Until two weeks ago, Germany's E.ON was seen as the front-runner in - not least after company chairman Mexia visited E.ON headquarters in Düsseldorf just days before the Portuguese government announced its decision.

Portuguese striker wearing a Merkel mask
The Portuguese are no fans of Merkel or Germany at the momentImage: picture-alliance/dpa

But that visit, along with reports that German Chancellor Angela Merkel was pressuring her Portuguese counterpart to choose E.ON, prompted widespread criticism in the Portuguese press, which have been critical of Berlin's high-handedness in demanding that Portugal undergo structural economic reforms.

Opportunity and risk

Three Gorges' ride to EDP's rescue may seem to have come at precisely the right time for the over-extended firm, but the deal is not without its critics. Once the deal was announced, some began to ponder what it meant for Portugal.

EDP still enjoys a virtual monopoly on the residential retail energy market, and consumers are already feeling squeezed by energy prices. Value-added tax on power was raised from 6 percent to the top rate of 23 percent in October - one of several drastic steps to narrow the budget deficit. And on January 1 energy prices themselves rose 4 percent.
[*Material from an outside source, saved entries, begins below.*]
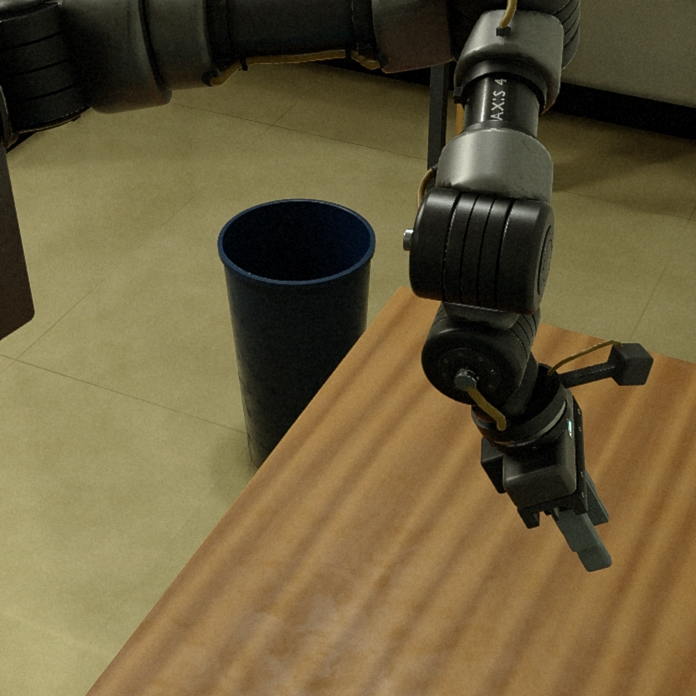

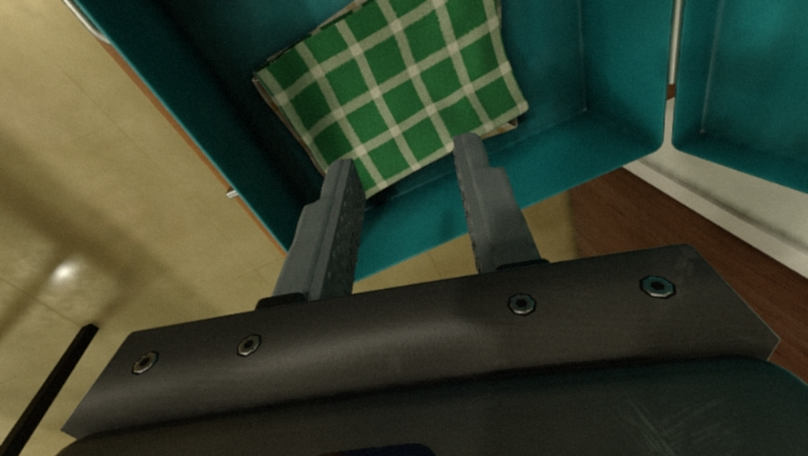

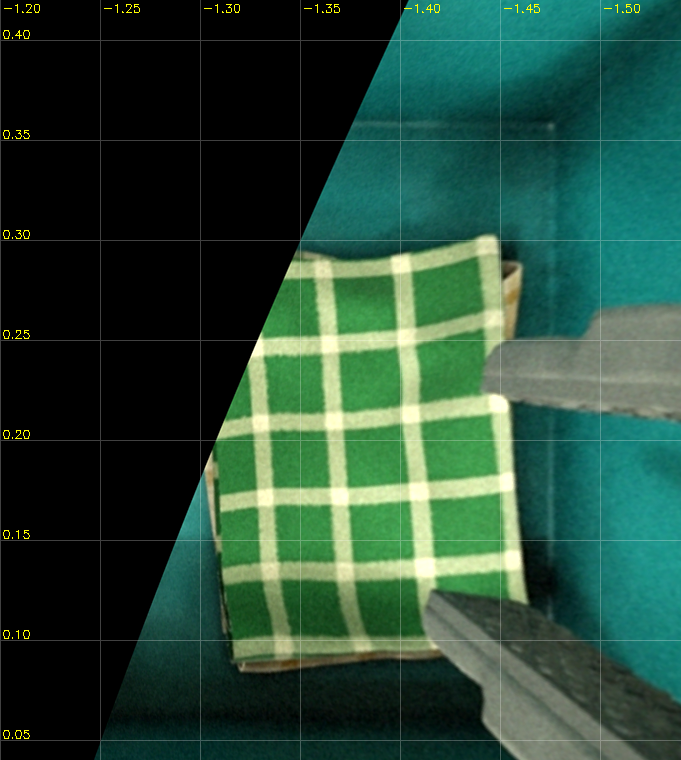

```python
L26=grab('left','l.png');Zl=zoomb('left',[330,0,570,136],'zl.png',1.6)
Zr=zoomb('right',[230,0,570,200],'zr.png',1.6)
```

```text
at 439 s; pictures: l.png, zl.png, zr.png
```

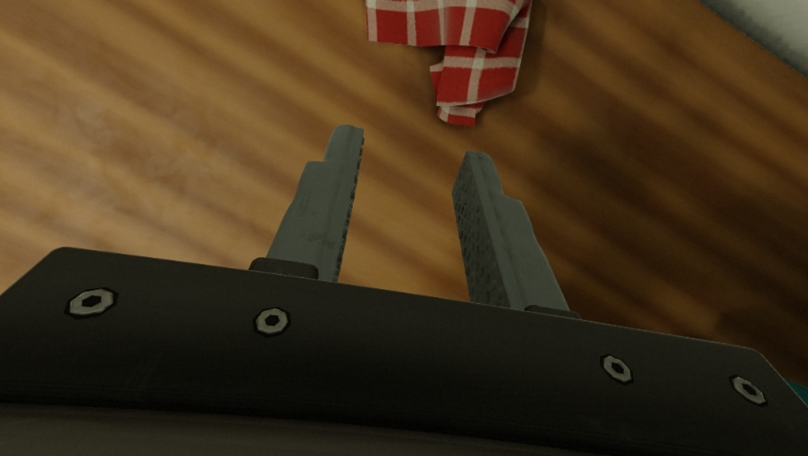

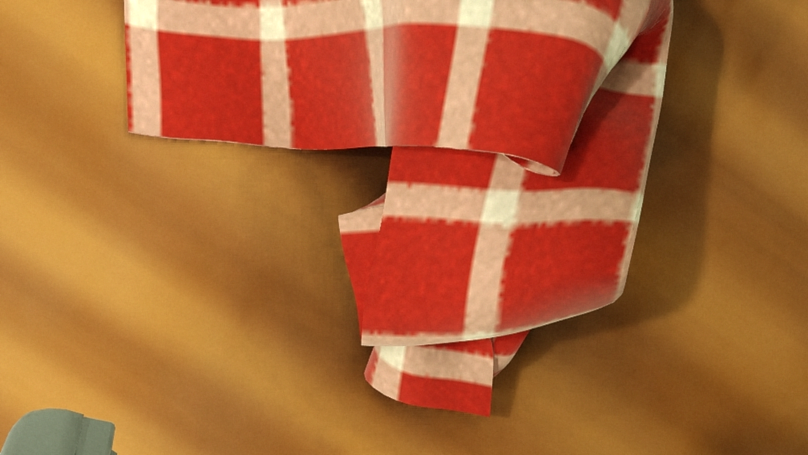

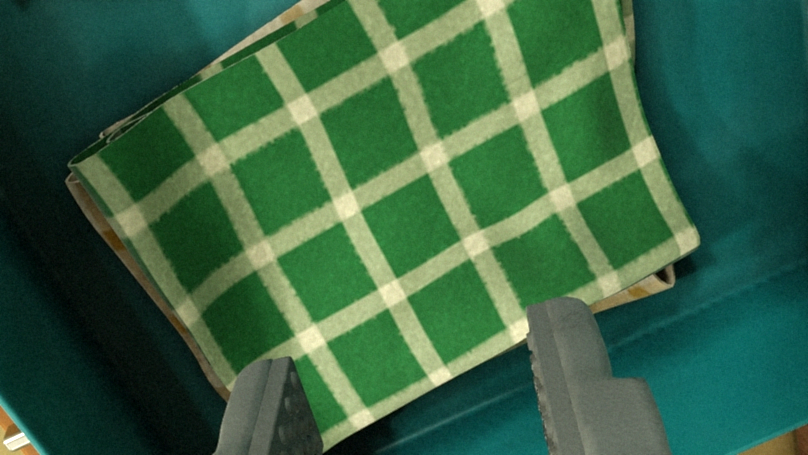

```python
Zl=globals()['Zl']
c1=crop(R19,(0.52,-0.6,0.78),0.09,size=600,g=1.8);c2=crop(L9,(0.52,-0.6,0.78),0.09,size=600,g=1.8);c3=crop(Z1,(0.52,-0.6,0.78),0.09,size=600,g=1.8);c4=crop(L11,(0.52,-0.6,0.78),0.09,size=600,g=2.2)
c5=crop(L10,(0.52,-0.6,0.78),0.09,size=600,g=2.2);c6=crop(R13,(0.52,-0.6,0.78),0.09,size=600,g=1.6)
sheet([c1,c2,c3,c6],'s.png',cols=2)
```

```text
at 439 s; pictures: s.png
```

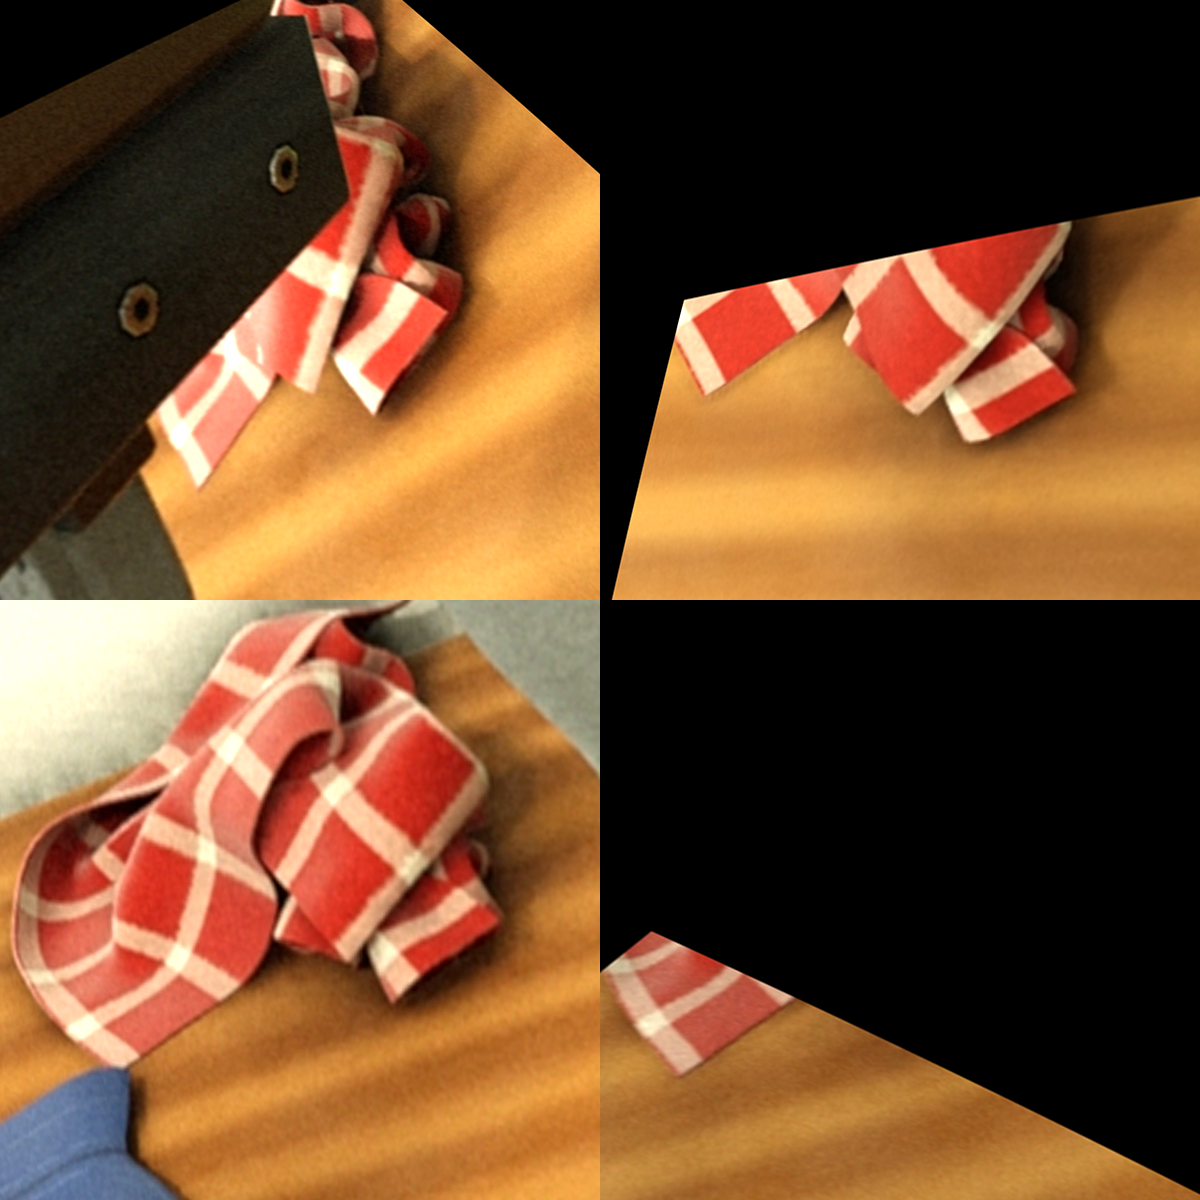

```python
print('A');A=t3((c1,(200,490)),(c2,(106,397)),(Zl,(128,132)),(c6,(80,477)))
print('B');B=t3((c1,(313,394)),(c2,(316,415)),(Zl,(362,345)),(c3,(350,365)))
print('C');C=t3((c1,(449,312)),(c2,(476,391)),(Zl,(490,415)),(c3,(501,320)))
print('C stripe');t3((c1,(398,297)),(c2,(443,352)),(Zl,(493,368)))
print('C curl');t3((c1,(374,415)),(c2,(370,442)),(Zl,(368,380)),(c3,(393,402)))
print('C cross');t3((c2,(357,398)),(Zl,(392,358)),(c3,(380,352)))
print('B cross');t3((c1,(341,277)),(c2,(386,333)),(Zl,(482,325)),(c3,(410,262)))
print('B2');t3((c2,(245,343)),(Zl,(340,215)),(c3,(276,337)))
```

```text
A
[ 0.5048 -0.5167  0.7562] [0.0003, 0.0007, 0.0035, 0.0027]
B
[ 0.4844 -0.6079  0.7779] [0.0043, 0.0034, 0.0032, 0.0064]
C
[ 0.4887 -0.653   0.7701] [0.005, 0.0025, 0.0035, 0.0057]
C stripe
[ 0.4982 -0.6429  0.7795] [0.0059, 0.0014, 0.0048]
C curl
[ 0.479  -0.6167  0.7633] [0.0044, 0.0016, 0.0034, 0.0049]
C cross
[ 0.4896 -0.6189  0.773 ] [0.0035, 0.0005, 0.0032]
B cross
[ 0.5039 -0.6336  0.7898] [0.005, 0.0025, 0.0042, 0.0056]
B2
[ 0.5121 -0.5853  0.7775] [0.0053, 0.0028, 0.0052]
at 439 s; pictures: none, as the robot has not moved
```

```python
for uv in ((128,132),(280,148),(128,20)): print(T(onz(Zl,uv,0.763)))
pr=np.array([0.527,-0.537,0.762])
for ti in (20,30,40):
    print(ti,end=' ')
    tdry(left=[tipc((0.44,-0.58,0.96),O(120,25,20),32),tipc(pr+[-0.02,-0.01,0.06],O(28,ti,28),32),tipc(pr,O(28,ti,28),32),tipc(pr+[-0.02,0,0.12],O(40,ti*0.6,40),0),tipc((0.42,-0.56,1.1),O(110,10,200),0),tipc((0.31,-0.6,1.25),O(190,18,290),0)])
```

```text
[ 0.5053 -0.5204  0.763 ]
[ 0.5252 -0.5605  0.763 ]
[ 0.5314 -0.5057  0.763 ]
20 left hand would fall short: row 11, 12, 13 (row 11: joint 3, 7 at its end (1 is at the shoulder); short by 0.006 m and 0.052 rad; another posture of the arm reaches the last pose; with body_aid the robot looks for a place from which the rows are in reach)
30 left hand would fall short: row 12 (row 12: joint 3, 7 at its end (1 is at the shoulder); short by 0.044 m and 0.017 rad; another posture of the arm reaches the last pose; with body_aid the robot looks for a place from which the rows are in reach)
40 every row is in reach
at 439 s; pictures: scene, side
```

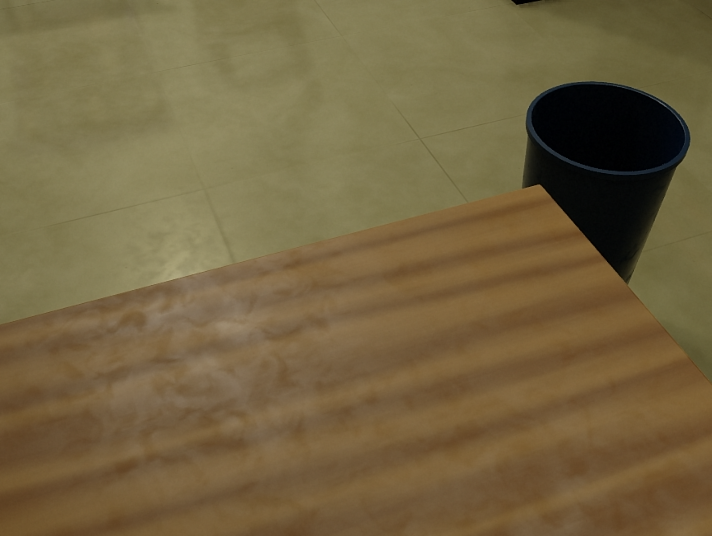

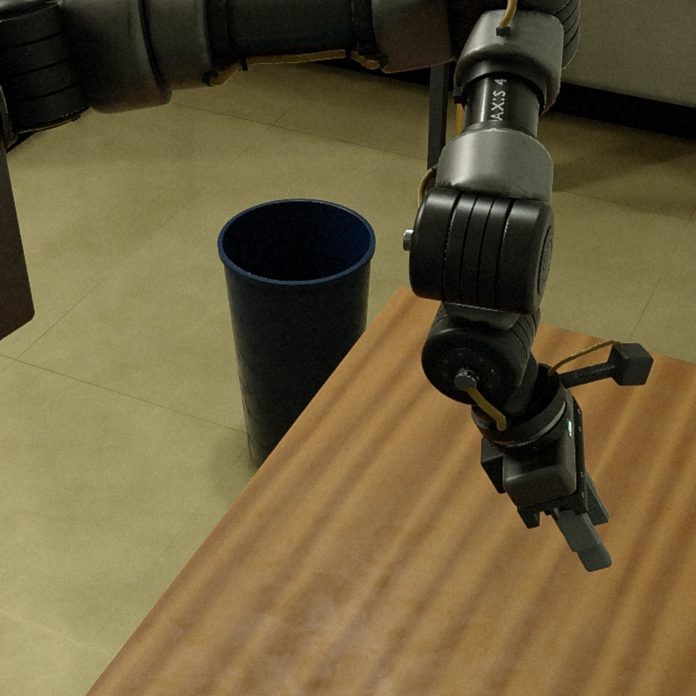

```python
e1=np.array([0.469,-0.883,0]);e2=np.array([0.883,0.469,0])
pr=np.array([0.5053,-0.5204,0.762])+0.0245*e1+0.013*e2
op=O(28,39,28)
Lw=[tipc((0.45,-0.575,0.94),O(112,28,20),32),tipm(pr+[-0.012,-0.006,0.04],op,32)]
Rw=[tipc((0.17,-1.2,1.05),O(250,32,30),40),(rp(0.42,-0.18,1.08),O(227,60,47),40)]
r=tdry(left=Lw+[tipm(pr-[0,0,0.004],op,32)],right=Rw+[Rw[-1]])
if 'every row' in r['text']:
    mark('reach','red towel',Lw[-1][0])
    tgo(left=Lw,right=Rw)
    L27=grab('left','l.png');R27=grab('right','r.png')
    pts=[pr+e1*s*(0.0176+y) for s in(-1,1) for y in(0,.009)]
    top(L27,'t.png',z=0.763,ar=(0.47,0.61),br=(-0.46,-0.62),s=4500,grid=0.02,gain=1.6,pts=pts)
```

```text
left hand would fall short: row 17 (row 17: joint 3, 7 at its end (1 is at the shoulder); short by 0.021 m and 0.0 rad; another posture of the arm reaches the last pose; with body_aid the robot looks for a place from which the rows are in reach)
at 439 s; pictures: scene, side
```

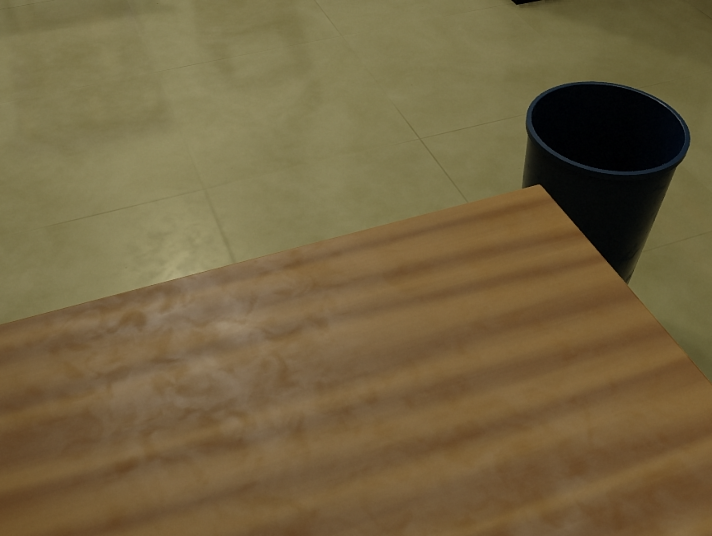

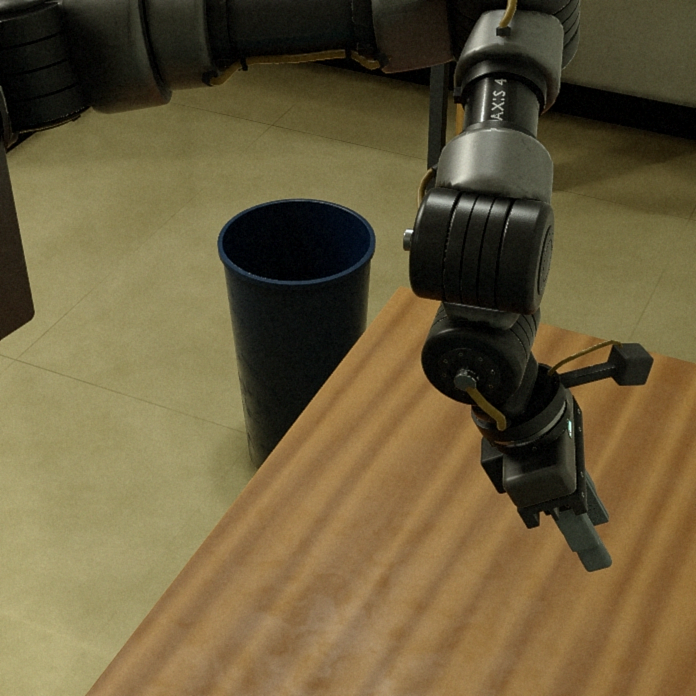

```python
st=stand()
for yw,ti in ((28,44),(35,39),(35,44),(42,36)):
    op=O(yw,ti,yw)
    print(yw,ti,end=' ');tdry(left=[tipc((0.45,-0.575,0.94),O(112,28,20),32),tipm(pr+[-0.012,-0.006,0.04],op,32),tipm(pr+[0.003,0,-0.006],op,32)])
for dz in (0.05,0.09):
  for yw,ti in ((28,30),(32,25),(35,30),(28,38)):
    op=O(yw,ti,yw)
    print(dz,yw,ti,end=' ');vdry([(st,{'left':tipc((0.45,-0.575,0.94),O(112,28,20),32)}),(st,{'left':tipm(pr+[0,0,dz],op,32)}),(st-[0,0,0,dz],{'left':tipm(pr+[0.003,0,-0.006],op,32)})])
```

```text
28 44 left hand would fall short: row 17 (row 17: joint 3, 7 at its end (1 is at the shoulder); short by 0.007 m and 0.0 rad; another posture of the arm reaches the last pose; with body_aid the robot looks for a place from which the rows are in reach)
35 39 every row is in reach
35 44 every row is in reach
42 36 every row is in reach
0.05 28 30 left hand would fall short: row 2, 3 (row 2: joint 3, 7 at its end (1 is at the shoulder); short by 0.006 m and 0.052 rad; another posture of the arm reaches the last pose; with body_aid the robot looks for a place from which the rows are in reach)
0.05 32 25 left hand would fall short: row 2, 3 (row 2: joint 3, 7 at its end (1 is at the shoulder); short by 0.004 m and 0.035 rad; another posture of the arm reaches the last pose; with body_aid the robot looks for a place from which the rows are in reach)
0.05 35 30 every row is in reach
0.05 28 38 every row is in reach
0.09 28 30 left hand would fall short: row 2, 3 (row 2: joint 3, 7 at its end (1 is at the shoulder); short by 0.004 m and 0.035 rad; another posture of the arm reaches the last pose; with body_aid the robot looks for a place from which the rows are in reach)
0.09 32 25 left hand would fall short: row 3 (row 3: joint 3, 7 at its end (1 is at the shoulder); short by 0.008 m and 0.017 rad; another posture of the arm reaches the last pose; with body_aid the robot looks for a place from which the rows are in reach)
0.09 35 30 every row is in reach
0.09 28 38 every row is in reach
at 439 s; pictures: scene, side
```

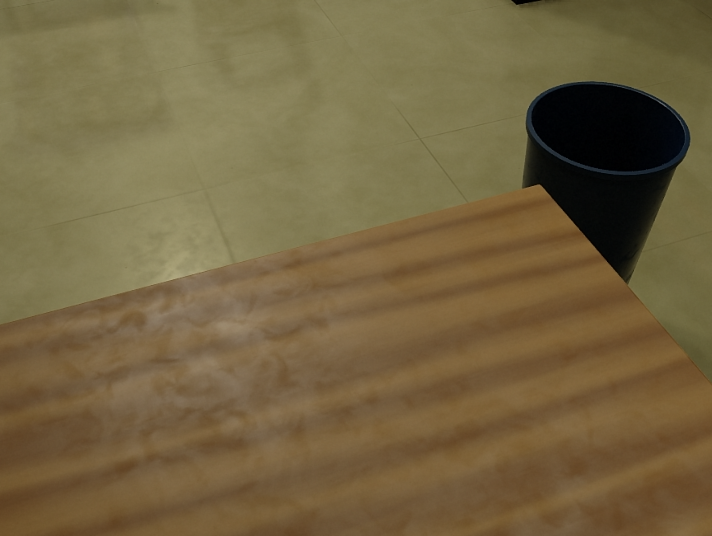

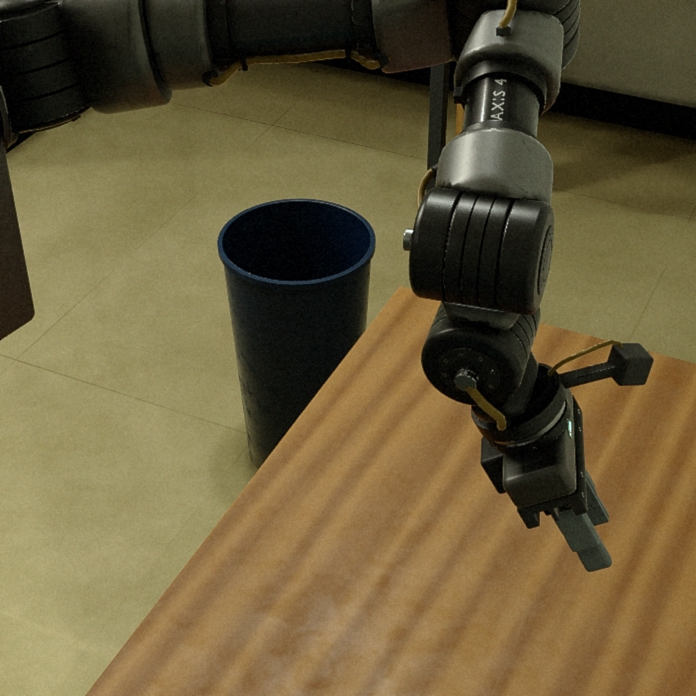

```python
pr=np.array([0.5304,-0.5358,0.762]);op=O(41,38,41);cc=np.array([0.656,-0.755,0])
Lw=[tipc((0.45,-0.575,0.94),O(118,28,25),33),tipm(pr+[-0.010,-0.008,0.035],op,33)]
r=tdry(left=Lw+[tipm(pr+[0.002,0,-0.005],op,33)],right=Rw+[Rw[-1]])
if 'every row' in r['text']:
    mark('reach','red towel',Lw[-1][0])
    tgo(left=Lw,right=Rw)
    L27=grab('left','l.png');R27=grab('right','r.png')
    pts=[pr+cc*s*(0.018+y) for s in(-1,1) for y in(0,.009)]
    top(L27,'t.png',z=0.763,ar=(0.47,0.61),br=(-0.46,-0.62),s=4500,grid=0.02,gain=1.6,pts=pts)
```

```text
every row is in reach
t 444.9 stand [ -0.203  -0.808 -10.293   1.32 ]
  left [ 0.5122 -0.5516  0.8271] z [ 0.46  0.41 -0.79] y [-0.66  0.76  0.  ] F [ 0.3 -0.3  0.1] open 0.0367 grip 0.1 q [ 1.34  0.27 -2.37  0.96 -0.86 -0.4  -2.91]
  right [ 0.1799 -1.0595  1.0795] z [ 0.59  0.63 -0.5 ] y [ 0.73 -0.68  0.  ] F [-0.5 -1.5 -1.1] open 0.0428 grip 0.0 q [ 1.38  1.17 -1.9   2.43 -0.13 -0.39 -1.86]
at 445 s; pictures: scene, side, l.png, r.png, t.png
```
Some fear Three Gorges will press for more price hikes in order to recoup its investment. Others simply don't like the idea of a state enterprise from a non-democratic country has taken a dominant stake in a company that - for all its global reach - assures a key domestic service. Additionally, one of the trade unions serving power company employees has expressed fears for EDP workers' wages and conditions.

Business reporter Baptista, meanwhile, said others have been wondering "if the company will continue to be Portuguese if the Chinese buy a bigger stake and become owners."

"Or if the Chinese decide to sell it to another company, that will tear EDP apart and maybe would risk our - the Portuguese - supply of electricity."

It's a new frontier for Europe as much as for Portugal. But in this case, borrowers can't be choosers.